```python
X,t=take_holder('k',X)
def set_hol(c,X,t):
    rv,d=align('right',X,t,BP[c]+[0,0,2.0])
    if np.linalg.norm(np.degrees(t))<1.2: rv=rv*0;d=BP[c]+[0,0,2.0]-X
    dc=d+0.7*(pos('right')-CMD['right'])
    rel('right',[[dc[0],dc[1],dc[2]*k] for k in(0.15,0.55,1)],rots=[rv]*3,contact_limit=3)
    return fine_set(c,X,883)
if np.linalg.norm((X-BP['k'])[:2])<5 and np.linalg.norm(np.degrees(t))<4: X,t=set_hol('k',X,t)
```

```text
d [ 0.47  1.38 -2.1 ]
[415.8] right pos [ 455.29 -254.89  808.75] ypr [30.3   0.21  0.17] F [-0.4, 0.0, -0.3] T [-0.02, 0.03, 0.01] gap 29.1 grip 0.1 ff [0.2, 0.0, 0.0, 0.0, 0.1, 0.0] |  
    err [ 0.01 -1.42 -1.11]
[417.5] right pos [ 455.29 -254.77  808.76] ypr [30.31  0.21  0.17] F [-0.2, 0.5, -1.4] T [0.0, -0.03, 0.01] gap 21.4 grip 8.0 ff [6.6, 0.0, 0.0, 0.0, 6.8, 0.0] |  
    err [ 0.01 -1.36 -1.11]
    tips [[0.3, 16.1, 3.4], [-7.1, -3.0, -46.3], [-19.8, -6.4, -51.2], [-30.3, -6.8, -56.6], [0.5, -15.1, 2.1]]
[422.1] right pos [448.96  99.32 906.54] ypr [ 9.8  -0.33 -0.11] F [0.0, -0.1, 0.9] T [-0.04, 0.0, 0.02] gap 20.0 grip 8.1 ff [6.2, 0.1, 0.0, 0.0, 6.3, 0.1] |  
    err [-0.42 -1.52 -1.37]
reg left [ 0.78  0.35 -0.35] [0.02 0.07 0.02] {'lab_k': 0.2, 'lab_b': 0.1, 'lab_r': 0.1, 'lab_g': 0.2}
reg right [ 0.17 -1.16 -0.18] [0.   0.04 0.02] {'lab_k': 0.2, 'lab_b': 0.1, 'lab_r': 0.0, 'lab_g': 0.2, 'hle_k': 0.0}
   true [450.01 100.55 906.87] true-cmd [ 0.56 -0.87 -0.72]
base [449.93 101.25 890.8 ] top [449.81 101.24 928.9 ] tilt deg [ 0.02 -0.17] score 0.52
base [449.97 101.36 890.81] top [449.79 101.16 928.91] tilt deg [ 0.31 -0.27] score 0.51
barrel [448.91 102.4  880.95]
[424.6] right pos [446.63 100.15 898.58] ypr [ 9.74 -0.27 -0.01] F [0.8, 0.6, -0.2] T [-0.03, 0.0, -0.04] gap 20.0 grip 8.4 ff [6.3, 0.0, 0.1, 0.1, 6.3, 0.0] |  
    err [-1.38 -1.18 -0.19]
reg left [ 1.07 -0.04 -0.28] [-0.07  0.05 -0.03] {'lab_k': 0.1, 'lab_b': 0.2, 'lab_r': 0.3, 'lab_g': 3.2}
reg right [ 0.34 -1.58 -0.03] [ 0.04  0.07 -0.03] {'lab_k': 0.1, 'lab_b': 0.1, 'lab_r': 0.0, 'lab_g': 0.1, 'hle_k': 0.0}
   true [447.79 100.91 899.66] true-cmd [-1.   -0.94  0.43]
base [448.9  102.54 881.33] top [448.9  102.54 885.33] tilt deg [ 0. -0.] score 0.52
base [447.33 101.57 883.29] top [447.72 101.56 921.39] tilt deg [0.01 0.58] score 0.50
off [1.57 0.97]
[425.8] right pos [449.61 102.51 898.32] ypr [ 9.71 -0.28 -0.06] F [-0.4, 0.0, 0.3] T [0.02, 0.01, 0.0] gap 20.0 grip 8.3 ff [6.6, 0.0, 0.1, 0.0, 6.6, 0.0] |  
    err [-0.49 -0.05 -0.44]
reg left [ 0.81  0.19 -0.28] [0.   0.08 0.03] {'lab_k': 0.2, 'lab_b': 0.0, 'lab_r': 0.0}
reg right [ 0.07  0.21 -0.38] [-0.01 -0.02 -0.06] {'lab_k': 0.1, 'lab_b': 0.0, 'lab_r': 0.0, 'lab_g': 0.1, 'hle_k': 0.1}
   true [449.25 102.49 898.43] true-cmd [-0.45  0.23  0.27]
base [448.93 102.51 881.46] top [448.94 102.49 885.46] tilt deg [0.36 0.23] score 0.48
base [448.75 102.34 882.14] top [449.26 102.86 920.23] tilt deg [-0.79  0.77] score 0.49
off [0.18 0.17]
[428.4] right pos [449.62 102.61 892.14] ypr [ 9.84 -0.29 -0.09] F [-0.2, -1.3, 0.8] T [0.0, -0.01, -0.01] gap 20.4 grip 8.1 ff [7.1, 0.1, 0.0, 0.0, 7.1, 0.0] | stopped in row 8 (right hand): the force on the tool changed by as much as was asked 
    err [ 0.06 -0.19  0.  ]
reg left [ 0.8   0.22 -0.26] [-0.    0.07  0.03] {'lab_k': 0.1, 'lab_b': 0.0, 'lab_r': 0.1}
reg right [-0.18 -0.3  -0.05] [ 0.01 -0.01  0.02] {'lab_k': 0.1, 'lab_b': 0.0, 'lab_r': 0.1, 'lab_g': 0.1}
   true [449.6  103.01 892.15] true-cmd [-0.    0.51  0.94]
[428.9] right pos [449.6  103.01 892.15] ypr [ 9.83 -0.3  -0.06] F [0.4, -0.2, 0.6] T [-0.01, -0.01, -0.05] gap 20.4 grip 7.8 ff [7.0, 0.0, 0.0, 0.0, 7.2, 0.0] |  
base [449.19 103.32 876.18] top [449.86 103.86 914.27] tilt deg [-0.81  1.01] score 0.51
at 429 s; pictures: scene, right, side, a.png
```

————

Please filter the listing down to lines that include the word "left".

reg left [ 0.78  0.35 -0.35] [0.02 0.07 0.02] {'lab_k': 0.2, 'lab_b': 0.1, 'lab_r': 0.1, 'lab_g': 0.2}
reg left [ 1.07 -0.04 -0.28] [-0.07  0.05 -0.03] {'lab_k': 0.1, 'lab_b': 0.2, 'lab_r': 0.3, 'lab_g': 3.2}
reg left [ 0.81  0.19 -0.28] [0.   0.08 0.03] {'lab_k': 0.2, 'lab_b': 0.0, 'lab_r': 0.0}
reg left [ 0.8   0.22 -0.26] [-0.    0.07  0.03] {'lab_k': 0.1, 'lab_b': 0.0, 'lab_r': 0.1}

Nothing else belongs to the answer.